Aufgaben (didaktisch)

  1. Inwiefern ist vermessungsgeometrische Projektarbeit immer auch fachgrenzenüberschreitend / fächerübergreifend
  2. Was können Schüler mit welcher Lernausgangslage unter welchen Lernvoraussetzungen bei der Arbeit an den Aufgaben (als Lernaufgaben im Rahmen eines Projekts!) lernen? (Definition des Qualifikationszuwachses / Erkenntnisgewinns; Einordnung in ein mathematisches Curriculum; auch: Zuordnung zu Jahrgangsstufen und Schulformen
  3. Wie können Teile des vermessungsgeometrischen Handlungsfeldes sinnvoll so elementarisiert werden, dass sie auch von Grundschulkindern angenommen und bewältigt werden können? 
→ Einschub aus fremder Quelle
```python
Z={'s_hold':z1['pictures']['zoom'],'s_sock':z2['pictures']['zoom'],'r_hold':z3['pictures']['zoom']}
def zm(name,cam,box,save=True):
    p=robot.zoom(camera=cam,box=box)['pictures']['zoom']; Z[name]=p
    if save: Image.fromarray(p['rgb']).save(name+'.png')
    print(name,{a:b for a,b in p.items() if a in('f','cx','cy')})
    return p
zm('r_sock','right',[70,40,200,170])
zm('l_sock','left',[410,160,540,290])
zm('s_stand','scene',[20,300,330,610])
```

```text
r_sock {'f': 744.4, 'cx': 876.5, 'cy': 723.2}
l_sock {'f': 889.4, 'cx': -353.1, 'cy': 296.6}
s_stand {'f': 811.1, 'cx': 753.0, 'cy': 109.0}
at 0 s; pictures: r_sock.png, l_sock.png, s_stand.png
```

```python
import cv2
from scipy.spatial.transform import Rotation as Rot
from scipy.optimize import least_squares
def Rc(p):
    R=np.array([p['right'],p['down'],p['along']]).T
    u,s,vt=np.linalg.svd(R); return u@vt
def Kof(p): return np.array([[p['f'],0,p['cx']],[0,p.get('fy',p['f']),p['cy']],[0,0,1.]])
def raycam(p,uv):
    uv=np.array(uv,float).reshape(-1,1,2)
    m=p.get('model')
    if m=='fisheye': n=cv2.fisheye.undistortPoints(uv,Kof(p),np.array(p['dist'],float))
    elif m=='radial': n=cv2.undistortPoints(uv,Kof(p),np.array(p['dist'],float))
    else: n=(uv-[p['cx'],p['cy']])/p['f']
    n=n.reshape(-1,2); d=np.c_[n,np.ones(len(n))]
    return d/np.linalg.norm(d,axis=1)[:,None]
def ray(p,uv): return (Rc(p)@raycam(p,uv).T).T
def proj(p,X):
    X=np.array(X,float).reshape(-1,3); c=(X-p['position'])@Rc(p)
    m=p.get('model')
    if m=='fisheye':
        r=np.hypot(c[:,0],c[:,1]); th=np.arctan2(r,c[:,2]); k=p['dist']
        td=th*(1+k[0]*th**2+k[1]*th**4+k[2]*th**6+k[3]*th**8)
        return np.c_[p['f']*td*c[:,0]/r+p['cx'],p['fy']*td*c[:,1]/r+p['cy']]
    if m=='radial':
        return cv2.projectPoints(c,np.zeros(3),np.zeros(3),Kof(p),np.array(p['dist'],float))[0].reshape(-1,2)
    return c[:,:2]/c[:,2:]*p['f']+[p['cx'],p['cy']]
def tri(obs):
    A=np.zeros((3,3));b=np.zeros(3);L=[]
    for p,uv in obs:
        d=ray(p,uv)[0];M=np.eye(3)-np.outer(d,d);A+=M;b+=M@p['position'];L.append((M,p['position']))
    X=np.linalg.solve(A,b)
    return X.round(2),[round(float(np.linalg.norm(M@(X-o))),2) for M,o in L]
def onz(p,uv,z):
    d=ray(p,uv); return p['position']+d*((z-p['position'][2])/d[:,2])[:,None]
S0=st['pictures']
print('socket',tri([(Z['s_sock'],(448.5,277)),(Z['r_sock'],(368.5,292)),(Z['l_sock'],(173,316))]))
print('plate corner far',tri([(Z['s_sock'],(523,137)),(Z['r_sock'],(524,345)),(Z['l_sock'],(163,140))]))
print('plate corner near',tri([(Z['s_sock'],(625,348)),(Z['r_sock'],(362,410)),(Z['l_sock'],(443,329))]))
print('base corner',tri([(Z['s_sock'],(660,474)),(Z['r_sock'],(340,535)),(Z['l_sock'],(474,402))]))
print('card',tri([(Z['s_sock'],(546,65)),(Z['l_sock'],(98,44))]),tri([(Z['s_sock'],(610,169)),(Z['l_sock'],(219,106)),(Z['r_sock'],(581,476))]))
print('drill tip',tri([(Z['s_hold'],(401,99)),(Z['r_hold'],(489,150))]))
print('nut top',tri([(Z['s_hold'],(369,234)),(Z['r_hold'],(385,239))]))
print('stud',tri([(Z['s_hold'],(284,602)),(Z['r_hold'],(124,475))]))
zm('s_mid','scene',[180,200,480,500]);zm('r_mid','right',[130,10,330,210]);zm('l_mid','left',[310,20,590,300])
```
  4. Welche Motive können die vermessungsgeometrische Arbeit der Schüler leiten, welche Motive sollten geweckt werden? Wie können diese Motive zum Motor dieser Arbeit werden? 
  5. Wie ist die praktische Arbeit vorzubereiten? Welche methodischen Maßnahmen sind zu treffen, damit Arbeit und Lernen erfolgreich sein können? Welche Ziele und welche Formen sollen Unterrichtsabschnitte haben, in denen die praktische Arbeit klärend gestützt und ausgewertet wird?
  6. Welche weiteren didaktischen Fragen sind in diesem Zusammenhang zu klären?
  7. Worauf ist bei der Organisation eines vermessungsgeometrischen Projekts zu achten?